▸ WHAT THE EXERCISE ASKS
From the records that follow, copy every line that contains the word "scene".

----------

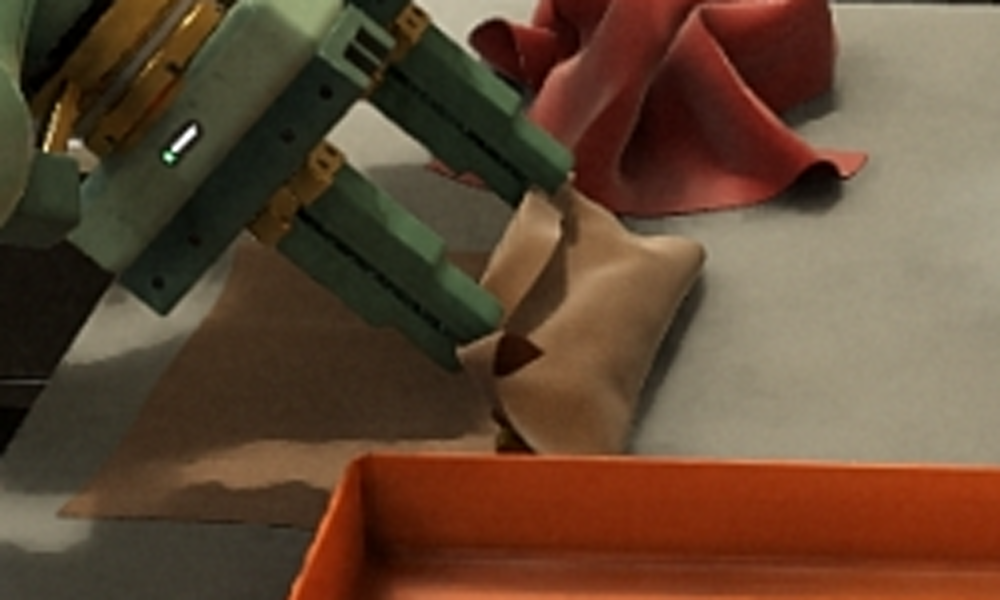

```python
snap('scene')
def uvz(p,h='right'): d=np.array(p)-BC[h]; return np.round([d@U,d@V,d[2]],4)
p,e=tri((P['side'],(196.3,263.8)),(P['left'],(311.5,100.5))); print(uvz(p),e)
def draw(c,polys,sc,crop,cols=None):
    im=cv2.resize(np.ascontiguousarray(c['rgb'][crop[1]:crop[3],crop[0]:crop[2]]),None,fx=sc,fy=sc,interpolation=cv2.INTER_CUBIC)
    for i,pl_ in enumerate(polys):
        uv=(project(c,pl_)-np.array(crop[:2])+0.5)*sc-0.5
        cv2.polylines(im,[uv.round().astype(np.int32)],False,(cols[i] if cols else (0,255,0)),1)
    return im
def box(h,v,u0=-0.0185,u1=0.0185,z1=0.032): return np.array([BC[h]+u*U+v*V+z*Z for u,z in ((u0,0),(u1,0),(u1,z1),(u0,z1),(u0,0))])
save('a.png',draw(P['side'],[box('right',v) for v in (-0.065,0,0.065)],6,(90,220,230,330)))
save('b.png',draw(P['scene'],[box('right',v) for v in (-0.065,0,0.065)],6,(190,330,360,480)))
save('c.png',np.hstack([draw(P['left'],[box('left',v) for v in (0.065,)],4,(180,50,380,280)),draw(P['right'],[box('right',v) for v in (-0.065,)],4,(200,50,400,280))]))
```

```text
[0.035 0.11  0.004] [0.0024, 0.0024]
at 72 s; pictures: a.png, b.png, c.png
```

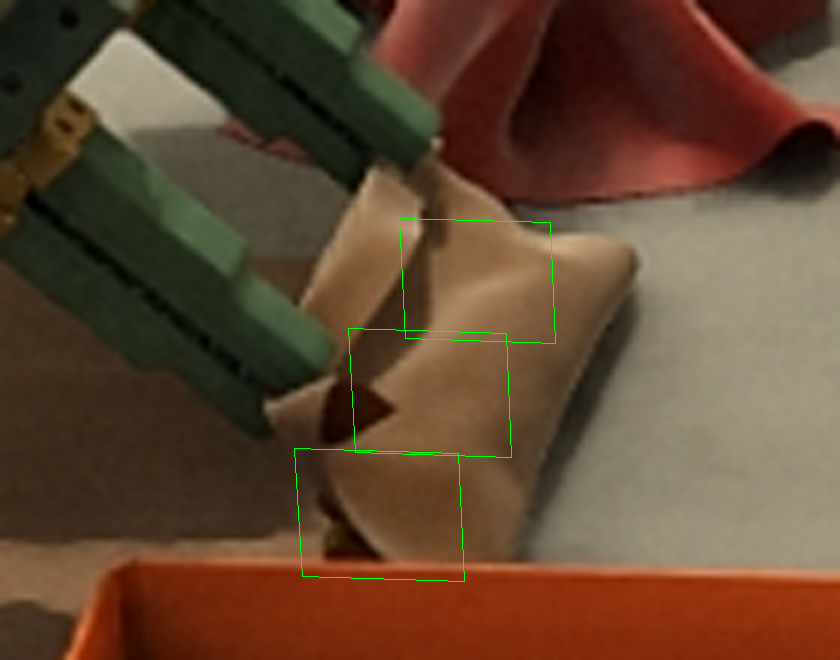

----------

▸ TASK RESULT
snap('scene')
save('b.png',draw(P['scene'],[box('right',v) for v in (-0.065,0,0.065)],6,(190,330,360,480)))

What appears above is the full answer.